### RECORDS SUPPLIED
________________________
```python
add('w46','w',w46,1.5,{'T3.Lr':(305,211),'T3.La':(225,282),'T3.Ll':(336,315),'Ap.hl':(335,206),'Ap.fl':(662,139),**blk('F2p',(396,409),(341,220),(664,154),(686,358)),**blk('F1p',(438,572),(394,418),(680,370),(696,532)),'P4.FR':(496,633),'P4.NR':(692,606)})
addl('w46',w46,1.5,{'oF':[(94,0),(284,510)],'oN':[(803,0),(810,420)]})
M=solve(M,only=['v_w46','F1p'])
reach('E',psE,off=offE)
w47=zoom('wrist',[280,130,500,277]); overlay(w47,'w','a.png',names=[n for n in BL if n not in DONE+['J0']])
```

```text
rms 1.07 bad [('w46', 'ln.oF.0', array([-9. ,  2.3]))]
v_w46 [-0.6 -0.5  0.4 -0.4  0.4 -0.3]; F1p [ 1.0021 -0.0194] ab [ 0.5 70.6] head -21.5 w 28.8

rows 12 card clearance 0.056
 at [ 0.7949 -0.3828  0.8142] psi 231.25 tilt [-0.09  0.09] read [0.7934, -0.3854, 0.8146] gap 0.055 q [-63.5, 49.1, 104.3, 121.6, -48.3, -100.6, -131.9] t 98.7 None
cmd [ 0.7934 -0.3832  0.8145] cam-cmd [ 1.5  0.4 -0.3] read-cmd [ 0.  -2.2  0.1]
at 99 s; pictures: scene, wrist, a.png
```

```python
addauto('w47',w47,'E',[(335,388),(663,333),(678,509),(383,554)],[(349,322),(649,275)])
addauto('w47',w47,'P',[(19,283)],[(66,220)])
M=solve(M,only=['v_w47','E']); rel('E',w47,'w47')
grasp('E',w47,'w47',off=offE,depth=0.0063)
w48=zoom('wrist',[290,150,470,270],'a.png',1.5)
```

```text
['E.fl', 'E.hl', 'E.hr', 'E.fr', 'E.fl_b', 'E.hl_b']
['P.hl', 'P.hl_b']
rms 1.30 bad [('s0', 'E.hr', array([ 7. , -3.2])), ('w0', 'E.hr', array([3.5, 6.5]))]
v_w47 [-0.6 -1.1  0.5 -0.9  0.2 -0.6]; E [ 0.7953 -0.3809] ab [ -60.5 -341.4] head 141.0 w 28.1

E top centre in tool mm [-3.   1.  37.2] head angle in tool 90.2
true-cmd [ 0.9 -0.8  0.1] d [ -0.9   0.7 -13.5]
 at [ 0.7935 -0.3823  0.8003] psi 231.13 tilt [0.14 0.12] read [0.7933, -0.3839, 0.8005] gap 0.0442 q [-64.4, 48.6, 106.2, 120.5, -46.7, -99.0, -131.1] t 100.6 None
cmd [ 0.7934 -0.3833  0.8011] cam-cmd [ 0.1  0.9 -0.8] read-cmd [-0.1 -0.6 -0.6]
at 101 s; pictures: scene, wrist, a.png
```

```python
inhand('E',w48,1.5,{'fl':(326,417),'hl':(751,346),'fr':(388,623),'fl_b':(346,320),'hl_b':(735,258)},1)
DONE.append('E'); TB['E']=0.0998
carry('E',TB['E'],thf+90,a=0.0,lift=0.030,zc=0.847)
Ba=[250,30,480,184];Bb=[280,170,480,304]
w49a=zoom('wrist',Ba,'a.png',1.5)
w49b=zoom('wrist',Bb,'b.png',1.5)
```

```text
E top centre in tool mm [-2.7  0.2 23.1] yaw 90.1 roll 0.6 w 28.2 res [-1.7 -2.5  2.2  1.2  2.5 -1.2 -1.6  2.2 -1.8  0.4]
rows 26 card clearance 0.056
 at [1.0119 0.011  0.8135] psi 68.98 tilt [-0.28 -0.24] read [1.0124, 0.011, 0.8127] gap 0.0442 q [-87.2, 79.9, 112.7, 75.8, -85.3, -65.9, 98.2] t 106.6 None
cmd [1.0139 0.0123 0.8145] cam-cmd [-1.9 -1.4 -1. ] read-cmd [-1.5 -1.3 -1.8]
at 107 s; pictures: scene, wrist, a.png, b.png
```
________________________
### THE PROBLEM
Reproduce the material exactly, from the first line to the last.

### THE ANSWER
```python
add('w46','w',w46,1.5,{'T3.Lr':(305,211),'T3.La':(225,282),'T3.Ll':(336,315),'Ap.hl':(335,206),'Ap.fl':(662,139),**blk('F2p',(396,409),(341,220),(664,154),(686,358)),**blk('F1p',(438,572),(394,418),(680,370),(696,532)),'P4.FR':(496,633),'P4.NR':(692,606)})
addl('w46',w46,1.5,{'oF':[(94,0),(284,510)],'oN':[(803,0),(810,420)]})
M=solve(M,only=['v_w46','F1p'])
reach('E',psE,off=offE)
w47=zoom('wrist',[280,130,500,277]); overlay(w47,'w','a.png',names=[n for n in BL if n not in DONE+['J0']])
```

```text
rms 1.07 bad [('w46', 'ln.oF.0', array([-9. ,  2.3]))]
v_w46 [-0.6 -0.5  0.4 -0.4  0.4 -0.3]; F1p [ 1.0021 -0.0194] ab [ 0.5 70.6] head -21.5 w 28.8

rows 12 card clearance 0.056
 at [ 0.7949 -0.3828  0.8142] psi 231.25 tilt [-0.09  0.09] read [0.7934, -0.3854, 0.8146] gap 0.055 q [-63.5, 49.1, 104.3, 121.6, -48.3, -100.6, -131.9] t 98.7 None
cmd [ 0.7934 -0.3832  0.8145] cam-cmd [ 1.5  0.4 -0.3] read-cmd [ 0.  -2.2  0.1]
at 99 s; pictures: scene, wrist, a.png
```

```python
addauto('w47',w47,'E',[(335,388),(663,333),(678,509),(383,554)],[(349,322),(649,275)])
addauto('w47',w47,'P',[(19,283)],[(66,220)])
M=solve(M,only=['v_w47','E']); rel('E',w47,'w47')
grasp('E',w47,'w47',off=offE,depth=0.0063)
w48=zoom('wrist',[290,150,470,270],'a.png',1.5)
```

```text
['E.fl', 'E.hl', 'E.hr', 'E.fr', 'E.fl_b', 'E.hl_b']
['P.hl', 'P.hl_b']
rms 1.30 bad [('s0', 'E.hr', array([ 7. , -3.2])), ('w0', 'E.hr', array([3.5, 6.5]))]
v_w47 [-0.6 -1.1  0.5 -0.9  0.2 -0.6]; E [ 0.7953 -0.3809] ab [ -60.5 -341.4] head 141.0 w 28.1

E top centre in tool mm [-3.   1.  37.2] head angle in tool 90.2
true-cmd [ 0.9 -0.8  0.1] d [ -0.9   0.7 -13.5]
 at [ 0.7935 -0.3823  0.8003] psi 231.13 tilt [0.14 0.12] read [0.7933, -0.3839, 0.8005] gap 0.0442 q [-64.4, 48.6, 106.2, 120.5, -46.7, -99.0, -131.1] t 100.6 None
cmd [ 0.7934 -0.3833  0.8011] cam-cmd [ 0.1  0.9 -0.8] read-cmd [-0.1 -0.6 -0.6]
at 101 s; pictures: scene, wrist, a.png
```

```python
inhand('E',w48,1.5,{'fl':(326,417),'hl':(751,346),'fr':(388,623),'fl_b':(346,320),'hl_b':(735,258)},1)
DONE.append('E'); TB['E']=0.0998
carry('E',TB['E'],thf+90,a=0.0,lift=0.030,zc=0.847)
Ba=[250,30,480,184];Bb=[280,170,480,304]
w49a=zoom('wrist',Ba,'a.png',1.5)
w49b=zoom('wrist',Bb,'b.png',1.5)
```

```text
E top centre in tool mm [-2.7  0.2 23.1] yaw 90.1 roll 0.6 w 28.2 res [-1.7 -2.5  2.2  1.2  2.5 -1.2 -1.6  2.2 -1.8  0.4]
rows 26 card clearance 0.056
 at [1.0119 0.011  0.8135] psi 68.98 tilt [-0.28 -0.24] read [1.0124, 0.011, 0.8127] gap 0.0442 q [-87.2, 79.9, 112.7, 75.8, -85.3, -65.9, 98.2] t 106.6 None
cmd [1.0139 0.0123 0.8145] cam-cmd [-1.9 -1.4 -1. ] read-cmd [-1.5 -1.3 -1.8]
at 107 s; pictures: scene, wrist, a.png, b.png
```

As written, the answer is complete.